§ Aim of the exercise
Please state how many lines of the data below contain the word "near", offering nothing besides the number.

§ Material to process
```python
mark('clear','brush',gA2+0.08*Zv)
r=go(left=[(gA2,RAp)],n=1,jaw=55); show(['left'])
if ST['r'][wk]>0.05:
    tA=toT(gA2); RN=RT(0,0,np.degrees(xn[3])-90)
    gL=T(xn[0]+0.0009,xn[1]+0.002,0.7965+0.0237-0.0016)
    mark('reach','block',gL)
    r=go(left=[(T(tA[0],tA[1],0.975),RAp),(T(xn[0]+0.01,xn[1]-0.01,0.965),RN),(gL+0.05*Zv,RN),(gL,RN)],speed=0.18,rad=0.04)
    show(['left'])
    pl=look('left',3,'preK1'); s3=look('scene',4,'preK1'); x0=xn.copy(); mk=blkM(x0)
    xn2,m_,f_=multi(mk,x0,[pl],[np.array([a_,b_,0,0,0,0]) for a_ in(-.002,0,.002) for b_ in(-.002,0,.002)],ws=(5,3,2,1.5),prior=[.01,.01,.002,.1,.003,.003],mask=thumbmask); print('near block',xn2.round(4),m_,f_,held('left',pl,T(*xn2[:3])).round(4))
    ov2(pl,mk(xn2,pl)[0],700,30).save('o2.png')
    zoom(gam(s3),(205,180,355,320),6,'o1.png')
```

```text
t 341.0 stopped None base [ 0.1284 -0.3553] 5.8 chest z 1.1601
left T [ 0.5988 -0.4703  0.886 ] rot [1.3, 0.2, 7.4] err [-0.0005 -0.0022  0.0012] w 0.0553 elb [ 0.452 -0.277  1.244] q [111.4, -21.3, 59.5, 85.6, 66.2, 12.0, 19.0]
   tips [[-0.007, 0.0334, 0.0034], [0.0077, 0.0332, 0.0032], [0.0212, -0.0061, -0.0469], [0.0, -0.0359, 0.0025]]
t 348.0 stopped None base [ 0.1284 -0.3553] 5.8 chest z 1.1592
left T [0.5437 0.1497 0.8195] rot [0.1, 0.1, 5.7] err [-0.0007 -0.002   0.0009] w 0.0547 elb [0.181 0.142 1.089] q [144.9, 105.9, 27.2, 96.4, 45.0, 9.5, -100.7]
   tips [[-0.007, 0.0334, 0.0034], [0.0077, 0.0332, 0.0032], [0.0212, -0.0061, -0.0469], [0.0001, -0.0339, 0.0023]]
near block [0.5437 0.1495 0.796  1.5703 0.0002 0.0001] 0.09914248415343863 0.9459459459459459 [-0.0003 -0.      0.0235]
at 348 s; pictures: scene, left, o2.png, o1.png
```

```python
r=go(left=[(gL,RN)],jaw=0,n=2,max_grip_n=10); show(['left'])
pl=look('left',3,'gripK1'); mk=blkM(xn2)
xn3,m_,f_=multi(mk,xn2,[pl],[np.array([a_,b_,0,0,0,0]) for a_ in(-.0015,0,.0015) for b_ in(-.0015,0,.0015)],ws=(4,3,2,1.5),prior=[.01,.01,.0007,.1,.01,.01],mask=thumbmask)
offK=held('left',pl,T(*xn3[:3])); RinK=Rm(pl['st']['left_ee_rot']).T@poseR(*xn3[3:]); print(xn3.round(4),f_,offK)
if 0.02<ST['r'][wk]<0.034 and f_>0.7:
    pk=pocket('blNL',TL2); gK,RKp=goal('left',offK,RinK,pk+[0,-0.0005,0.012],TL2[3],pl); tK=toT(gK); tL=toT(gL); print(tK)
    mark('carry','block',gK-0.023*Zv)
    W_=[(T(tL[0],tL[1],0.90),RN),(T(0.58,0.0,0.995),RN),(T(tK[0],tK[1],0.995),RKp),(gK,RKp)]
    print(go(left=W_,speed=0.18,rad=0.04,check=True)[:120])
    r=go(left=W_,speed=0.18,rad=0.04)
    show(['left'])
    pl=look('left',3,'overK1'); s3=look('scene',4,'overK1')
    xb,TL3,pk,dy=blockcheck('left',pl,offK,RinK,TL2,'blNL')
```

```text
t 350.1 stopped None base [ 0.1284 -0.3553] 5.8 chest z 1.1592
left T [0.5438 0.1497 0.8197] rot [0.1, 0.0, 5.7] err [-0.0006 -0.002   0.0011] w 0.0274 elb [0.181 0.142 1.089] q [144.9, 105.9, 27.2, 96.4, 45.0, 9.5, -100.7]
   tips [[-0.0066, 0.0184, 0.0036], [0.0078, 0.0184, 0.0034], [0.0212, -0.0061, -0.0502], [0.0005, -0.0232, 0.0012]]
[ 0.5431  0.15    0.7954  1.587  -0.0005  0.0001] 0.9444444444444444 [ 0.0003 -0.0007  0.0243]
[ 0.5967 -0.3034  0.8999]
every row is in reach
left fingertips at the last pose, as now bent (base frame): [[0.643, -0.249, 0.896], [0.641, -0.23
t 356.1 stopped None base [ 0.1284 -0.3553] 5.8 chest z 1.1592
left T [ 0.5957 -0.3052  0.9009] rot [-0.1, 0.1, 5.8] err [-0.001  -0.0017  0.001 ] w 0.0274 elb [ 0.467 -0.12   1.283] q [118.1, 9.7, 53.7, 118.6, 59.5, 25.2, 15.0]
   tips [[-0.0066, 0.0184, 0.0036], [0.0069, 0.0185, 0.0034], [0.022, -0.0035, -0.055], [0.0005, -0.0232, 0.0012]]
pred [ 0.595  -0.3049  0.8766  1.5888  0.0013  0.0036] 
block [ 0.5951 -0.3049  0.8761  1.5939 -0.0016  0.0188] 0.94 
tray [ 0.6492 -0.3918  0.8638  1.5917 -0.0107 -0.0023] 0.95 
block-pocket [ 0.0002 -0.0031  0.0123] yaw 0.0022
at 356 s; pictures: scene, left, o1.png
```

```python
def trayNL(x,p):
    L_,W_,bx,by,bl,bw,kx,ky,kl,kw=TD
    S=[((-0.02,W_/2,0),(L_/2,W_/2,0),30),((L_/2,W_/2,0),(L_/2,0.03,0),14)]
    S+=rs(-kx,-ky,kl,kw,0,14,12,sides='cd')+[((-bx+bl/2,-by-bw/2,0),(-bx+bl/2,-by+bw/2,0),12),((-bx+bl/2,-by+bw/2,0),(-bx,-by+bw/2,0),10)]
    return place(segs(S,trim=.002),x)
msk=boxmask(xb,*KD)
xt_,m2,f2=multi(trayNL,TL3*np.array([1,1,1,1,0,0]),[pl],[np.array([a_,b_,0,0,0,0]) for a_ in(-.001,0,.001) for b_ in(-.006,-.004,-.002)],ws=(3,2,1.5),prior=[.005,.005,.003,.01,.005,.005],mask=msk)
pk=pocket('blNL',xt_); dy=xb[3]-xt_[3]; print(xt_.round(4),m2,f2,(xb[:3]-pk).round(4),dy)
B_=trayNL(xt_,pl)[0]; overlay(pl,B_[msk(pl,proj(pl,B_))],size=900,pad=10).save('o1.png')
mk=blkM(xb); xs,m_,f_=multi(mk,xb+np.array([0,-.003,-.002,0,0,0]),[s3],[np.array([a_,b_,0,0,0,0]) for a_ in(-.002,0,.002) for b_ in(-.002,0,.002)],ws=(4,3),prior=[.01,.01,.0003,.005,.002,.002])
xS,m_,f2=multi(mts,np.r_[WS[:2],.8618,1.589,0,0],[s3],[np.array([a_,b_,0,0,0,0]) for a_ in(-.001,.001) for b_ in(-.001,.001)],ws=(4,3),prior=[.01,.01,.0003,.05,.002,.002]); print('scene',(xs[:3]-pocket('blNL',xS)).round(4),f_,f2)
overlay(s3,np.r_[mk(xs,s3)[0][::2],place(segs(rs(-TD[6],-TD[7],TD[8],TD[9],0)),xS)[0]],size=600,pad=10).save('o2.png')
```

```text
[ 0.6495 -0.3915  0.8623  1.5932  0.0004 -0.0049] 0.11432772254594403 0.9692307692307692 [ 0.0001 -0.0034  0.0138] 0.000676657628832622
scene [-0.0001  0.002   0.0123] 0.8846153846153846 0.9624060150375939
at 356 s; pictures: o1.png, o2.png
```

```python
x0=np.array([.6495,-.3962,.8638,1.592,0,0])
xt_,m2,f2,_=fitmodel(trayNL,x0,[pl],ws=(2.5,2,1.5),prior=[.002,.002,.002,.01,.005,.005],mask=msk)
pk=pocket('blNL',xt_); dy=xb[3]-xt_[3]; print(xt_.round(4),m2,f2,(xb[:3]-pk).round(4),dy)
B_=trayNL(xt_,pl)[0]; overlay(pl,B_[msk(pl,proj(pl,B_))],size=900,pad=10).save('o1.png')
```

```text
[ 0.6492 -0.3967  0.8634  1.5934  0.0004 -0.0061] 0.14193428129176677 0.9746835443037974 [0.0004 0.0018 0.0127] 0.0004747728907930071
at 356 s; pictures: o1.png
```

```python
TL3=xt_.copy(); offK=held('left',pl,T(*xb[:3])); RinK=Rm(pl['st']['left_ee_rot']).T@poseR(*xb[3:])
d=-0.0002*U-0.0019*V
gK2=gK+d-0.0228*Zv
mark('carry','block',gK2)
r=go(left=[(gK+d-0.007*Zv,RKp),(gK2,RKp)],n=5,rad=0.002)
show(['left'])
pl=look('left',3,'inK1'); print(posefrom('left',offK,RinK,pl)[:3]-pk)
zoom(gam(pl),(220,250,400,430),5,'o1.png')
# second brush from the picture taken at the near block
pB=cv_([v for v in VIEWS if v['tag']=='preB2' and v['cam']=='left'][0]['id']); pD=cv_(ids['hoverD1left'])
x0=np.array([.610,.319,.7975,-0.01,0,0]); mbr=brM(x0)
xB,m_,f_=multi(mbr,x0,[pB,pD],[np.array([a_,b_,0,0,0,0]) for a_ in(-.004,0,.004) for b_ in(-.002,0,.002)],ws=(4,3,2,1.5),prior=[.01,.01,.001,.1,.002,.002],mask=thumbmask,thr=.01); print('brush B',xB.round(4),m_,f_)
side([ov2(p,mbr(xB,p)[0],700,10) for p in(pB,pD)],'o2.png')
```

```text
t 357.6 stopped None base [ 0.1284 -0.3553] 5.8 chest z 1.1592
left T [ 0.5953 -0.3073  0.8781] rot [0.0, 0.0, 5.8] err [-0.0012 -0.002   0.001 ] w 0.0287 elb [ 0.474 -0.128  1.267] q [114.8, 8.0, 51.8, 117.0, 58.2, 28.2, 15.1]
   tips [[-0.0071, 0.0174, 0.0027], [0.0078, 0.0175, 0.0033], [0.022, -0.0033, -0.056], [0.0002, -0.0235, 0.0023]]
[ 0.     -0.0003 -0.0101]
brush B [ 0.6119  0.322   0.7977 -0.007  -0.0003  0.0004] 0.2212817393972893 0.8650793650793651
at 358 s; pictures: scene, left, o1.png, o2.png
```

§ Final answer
3